What is your occupation where you get paid to work only on what feels right, only when it feels right, for only as long as it feels right, with leeway to hop on your bicycle and forget about work whenever you want?
Cause I am interested in this line of work. At least if it pays enough to live comfortably.
allaboutberlin.com. I'm self-employed, and I have no direct customers. So long as my bills are paid, everything else is extra. I can invest time into more, better content, but I can also mess around with things that don't make money. More often than not, they turn out to do just that. "If you build it, they will come."
Mind you, I still have to work, but there's rarely anything that needs to be done right now, unless I goofed up while fiddling with nginx.
Before that I was a contractor for a year or two. After seeing contracting colleagues disappear for months-long vacations, I wanted in on that.
Before that I was a regular employee in Europe, where work culture is far more relaxed. I had more vacation days as an intern than my parents in the home country ever had. I also became really good at aggressively cutting meetings for me and my team, which gave us more time to experiment without affecting output.

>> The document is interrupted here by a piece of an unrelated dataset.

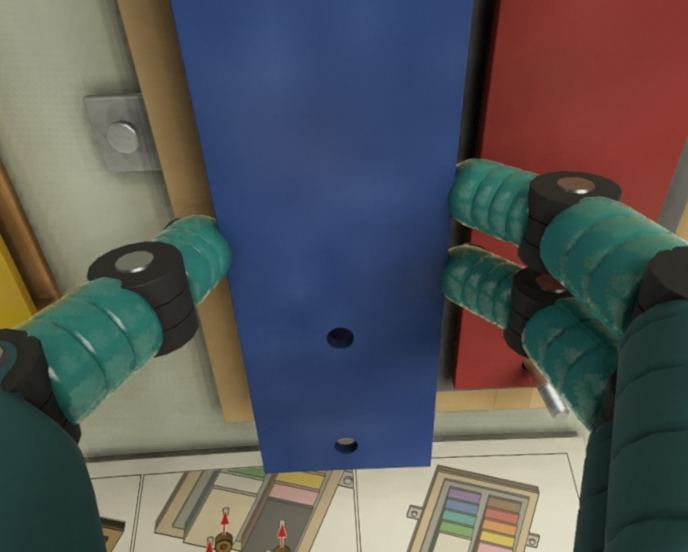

In Germany, you also have the right to reduce your work hours. Coincidentally, that's the article I'm currently working on.
There's a minimum number of frogs that you have to eat. Mine is very low out of sheer luck. However there are different ways to bring most people's number down, starting with don't glorify eating frogs.
Affiliate links on things an immigrant needs during their journey. There's enough genuine demand to skip the sales pitch entirely. The quality of the advice gives the rare product recommendations a lot of weight.
That is a great website. Very well thought out and actionable. That model can surely be replicated for other arenas. You have actually thought about what people need and given an easy way to find it. Big props for that!
Intersting. I am also a remote software engineer, but either working "feels right" a lot less for me than for you, and I feel like spending time outside riding my bike a lot less than you, or my employer is a lot less tolerant of taking the day off to ride my bike because work just didn't feel right.
I am curious how many hours a day/week you work, and if you are open about this with your employer...
I wouldn't say that I'm taking my day off to go ride my bike without telling anybody, but I would say that working from home affords me flexibility to, say, take a few hours to get a massage, go work out, or take my time making lunch.
I make sure I'm aligning my personal technical interests with the kinds of projects I work on for the company, so work feels more like a fun puzzle to solve rather than slogging through tedium. Generally I don't work late into the evenings, but sometimes a problem is really just that fun to solve, and I enjoy spending time on it. Other times, projects may be less interesting, so I work fewer hours, letting myself rest. Burnout is real, and it sucks, and I avoid it at all costs.
My employer really just cares that I get my work done, not how many hours it takes to do it. If I'm getting "meets all" or "exceeds" in my yearly ratings, then I'm meeting or exceeding their standard, and we're both happy.
I have a similar schedule, although a slightly more organized. I try to be available from 9 to 4, atleast through emails if I'm not in my office, because that's when other people also work and might need me. I often leave mid-day to go running or come in late because I went bouldering in the morning. If I don't feel inspired to write or work, I often instead go for a walk and read books tangentially to my research topics. Then some days I'll work 12 hours straight.
I mostly work when it feels right, yes, and do something else when it doesn't. But I am doing my PhD and (in Canada) it absolutely does not pay enough to live comfortably.
Cause I am interested in this line of work. At least if it pays enough to live comfortably.